One moderator told City Press that a lack of consequences for nonperforming managers was one of the biggest problems they picked up while doing the research.

“Public servants do not seem to have the pressure to adhere to government policies because they think they will not face the consequences of not doing so,” the moderator said.

Another moderator called the assessment an “eye-opener”.

“We have people who are committed to their work in government, but in those departments where there are many problems, public servants are either too lazy to do the job or they do not take compliance with rules and regulations seriously because they think they will not face disciplinary action.

“One department was asked to present its strategic management plan but could not do so because the person who drove that process had resigned.

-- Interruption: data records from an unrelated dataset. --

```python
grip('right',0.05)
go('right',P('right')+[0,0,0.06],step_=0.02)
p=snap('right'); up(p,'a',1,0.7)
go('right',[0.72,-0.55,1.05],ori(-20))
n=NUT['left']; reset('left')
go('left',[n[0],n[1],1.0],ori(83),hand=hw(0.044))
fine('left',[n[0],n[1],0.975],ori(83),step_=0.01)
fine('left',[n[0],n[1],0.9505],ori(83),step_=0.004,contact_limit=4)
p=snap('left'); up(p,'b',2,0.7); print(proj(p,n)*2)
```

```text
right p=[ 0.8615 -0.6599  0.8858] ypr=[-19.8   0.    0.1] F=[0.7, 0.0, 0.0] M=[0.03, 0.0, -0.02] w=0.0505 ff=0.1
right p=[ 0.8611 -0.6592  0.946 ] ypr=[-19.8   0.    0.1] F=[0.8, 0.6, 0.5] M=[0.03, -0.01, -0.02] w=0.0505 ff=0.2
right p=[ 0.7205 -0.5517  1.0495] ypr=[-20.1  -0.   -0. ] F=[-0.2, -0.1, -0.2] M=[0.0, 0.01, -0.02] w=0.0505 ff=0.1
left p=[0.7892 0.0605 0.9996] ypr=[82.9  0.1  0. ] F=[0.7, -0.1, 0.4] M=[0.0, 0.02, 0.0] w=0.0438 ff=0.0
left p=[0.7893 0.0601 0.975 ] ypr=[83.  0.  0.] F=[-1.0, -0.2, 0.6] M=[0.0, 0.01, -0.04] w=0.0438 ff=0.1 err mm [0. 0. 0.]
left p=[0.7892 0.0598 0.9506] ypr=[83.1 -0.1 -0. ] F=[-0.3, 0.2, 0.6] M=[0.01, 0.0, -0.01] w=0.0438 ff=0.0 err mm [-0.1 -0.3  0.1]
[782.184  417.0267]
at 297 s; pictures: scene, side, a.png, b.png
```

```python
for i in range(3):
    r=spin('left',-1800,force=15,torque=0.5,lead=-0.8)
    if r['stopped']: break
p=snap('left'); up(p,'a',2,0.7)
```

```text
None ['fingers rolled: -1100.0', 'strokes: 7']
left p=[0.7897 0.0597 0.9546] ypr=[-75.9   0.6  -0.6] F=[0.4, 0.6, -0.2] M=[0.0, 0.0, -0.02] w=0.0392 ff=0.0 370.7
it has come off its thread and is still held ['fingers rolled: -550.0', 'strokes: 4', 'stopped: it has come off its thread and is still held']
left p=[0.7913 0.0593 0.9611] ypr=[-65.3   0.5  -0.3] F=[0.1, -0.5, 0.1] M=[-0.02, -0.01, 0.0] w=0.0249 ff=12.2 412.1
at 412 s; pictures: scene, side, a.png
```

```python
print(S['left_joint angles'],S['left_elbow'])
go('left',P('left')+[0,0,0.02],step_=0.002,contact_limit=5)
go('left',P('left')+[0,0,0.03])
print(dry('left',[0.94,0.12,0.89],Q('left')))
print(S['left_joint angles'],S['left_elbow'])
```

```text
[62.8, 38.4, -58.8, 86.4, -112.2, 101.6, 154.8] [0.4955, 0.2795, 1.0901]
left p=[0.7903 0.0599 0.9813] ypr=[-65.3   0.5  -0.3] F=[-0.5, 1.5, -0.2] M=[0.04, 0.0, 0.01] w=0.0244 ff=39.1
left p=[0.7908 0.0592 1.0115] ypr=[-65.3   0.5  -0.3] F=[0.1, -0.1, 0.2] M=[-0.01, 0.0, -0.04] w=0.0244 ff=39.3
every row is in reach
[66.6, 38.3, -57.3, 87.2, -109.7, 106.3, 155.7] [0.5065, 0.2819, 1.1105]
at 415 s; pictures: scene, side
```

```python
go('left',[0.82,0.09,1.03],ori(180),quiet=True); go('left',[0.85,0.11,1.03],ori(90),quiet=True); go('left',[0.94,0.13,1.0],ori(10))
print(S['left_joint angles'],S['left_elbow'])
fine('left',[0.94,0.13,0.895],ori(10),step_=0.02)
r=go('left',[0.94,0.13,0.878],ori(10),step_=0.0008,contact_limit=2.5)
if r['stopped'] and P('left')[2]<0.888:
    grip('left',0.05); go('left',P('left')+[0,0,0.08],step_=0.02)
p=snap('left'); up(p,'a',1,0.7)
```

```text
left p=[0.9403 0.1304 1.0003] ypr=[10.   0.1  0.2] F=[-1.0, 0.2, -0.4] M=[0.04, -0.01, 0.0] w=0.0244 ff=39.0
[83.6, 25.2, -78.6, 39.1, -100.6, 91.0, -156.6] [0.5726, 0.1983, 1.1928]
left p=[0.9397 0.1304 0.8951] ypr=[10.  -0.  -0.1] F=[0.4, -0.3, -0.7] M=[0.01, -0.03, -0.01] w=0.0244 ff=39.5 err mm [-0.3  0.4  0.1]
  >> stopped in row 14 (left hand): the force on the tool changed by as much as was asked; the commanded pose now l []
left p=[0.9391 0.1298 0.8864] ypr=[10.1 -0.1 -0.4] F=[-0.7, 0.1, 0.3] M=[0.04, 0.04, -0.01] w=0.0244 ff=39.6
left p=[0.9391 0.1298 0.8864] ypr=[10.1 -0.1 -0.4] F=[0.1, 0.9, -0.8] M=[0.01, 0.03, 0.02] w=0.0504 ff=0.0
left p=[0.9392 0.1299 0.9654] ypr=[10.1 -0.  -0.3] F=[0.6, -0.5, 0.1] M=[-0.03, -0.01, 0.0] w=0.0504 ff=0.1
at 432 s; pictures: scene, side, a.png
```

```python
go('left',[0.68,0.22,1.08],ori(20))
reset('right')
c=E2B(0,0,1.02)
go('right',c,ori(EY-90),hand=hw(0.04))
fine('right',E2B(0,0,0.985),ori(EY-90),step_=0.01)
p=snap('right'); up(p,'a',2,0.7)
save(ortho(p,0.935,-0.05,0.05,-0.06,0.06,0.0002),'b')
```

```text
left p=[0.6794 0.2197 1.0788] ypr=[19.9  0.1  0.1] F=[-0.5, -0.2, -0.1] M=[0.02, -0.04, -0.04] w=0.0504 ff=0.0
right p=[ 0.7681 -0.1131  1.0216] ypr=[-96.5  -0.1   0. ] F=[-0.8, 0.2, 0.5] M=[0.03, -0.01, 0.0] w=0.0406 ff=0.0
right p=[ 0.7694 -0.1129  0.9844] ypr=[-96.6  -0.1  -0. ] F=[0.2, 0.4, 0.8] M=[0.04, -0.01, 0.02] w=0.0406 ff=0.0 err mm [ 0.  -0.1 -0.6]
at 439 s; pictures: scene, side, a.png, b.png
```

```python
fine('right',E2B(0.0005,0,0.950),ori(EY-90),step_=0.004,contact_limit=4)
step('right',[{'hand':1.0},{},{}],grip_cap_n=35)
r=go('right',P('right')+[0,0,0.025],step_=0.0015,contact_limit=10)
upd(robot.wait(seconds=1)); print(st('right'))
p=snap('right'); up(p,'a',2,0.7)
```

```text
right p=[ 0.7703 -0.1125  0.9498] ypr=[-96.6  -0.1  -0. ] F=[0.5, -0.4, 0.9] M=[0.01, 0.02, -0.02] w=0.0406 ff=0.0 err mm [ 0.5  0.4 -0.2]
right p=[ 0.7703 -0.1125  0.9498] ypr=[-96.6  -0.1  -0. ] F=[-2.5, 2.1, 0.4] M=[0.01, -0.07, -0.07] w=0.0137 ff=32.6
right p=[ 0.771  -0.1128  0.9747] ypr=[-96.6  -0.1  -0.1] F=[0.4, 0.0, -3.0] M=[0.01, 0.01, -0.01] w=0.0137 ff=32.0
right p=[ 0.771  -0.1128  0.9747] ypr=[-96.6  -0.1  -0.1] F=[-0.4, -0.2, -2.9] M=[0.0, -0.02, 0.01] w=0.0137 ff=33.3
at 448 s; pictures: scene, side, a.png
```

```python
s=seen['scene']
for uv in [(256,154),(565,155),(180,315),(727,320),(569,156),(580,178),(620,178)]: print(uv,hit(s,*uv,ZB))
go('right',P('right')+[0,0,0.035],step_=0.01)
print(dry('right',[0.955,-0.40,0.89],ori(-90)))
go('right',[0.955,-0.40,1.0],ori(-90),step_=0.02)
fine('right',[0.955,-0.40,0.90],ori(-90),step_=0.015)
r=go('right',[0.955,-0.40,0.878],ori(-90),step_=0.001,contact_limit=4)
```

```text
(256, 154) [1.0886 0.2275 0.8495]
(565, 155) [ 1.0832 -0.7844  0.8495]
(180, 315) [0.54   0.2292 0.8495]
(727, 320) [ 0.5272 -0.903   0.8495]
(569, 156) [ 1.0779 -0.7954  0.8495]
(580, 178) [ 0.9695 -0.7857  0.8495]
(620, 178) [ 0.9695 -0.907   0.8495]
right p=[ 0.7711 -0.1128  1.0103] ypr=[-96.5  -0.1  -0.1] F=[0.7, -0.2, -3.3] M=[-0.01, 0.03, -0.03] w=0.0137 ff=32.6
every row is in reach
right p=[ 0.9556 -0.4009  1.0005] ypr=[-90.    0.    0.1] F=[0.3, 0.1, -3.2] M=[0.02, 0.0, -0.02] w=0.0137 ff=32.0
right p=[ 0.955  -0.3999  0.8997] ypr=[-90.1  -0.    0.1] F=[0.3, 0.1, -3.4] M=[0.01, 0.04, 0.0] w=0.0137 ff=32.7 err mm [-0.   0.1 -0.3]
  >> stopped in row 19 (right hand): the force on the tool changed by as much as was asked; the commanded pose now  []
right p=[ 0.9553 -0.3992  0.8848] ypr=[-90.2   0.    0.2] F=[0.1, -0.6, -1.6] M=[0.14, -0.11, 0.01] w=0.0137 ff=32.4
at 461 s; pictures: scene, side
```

How can a department not have plans in place to ensure that when and if people leave the job, plans are already there?” asked the moderator.

Collins Chabane, the minister in the presidency for performance monitoring and evaluation, acknowledged that the executive – that is, ministers – was not doing enough to hold managers to account.

This, Chabane said, was leading to lengthy and costly disciplinary processes. Chabane, whose department compiled the report, said government had decided to help managers with disciplinary cases in a bid to improve the running of departments.

Financial management was another area of concern. In one instance, a moderator said, a provincial department’s supplier database did not have suppliers’ full details. It listed only names and addresses, but no contact details.

“This means that supplier may never be called to tender for a project or to supply services because there were no contact details for them. That is unfair tender practice,” said the moderator.

Sean Phillips, the director-general of the department of performance monitoring and evaluation, said there was a “general culture” among top government managers that “these are minor little things that they don’t have to pay attention to them”.

“But we’re sending a clear message to departments that it is important to deal with these minor administrative and managerial issues and to improve them and get them right,” said Phillips.